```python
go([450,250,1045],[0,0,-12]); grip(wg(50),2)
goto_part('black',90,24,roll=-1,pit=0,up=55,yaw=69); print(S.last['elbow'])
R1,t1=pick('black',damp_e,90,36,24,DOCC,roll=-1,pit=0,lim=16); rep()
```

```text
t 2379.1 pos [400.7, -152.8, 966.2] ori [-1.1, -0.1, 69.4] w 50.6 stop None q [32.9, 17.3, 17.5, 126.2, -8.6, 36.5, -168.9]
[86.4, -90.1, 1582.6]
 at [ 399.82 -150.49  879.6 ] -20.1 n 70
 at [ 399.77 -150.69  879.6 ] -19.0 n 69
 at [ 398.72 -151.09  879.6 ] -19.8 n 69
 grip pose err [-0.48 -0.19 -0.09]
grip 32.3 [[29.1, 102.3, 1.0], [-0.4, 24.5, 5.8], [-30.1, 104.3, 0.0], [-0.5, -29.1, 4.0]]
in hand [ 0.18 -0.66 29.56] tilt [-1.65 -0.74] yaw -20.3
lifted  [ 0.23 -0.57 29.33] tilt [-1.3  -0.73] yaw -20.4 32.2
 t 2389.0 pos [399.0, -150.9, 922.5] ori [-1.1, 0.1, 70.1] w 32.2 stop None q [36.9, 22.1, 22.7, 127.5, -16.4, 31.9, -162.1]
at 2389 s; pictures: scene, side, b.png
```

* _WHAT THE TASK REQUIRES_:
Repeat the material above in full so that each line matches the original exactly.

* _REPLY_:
```python
go([450,250,1045],[0,0,-12]); grip(wg(50),2)
goto_part('black',90,24,roll=-1,pit=0,up=55,yaw=69); print(S.last['elbow'])
R1,t1=pick('black',damp_e,90,36,24,DOCC,roll=-1,pit=0,lim=16); rep()
```

```text
t 2379.1 pos [400.7, -152.8, 966.2] ori [-1.1, -0.1, 69.4] w 50.6 stop None q [32.9, 17.3, 17.5, 126.2, -8.6, 36.5, -168.9]
[86.4, -90.1, 1582.6]
 at [ 399.82 -150.49  879.6 ] -20.1 n 70
 at [ 399.77 -150.69  879.6 ] -19.0 n 69
 at [ 398.72 -151.09  879.6 ] -19.8 n 69
 grip pose err [-0.48 -0.19 -0.09]
grip 32.3 [[29.1, 102.3, 1.0], [-0.4, 24.5, 5.8], [-30.1, 104.3, 0.0], [-0.5, -29.1, 4.0]]
in hand [ 0.18 -0.66 29.56] tilt [-1.65 -0.74] yaw -20.3
lifted  [ 0.23 -0.57 29.33] tilt [-1.3  -0.73] yaw -20.4 32.2
 t 2389.0 pos [399.0, -150.9, 922.5] ori [-1.1, 0.1, 70.1] w 32.2 stop None q [36.9, 22.1, 22.7, 127.5, -16.4, 31.9, -162.1]
at 2389 s; pictures: scene, side, b.png
```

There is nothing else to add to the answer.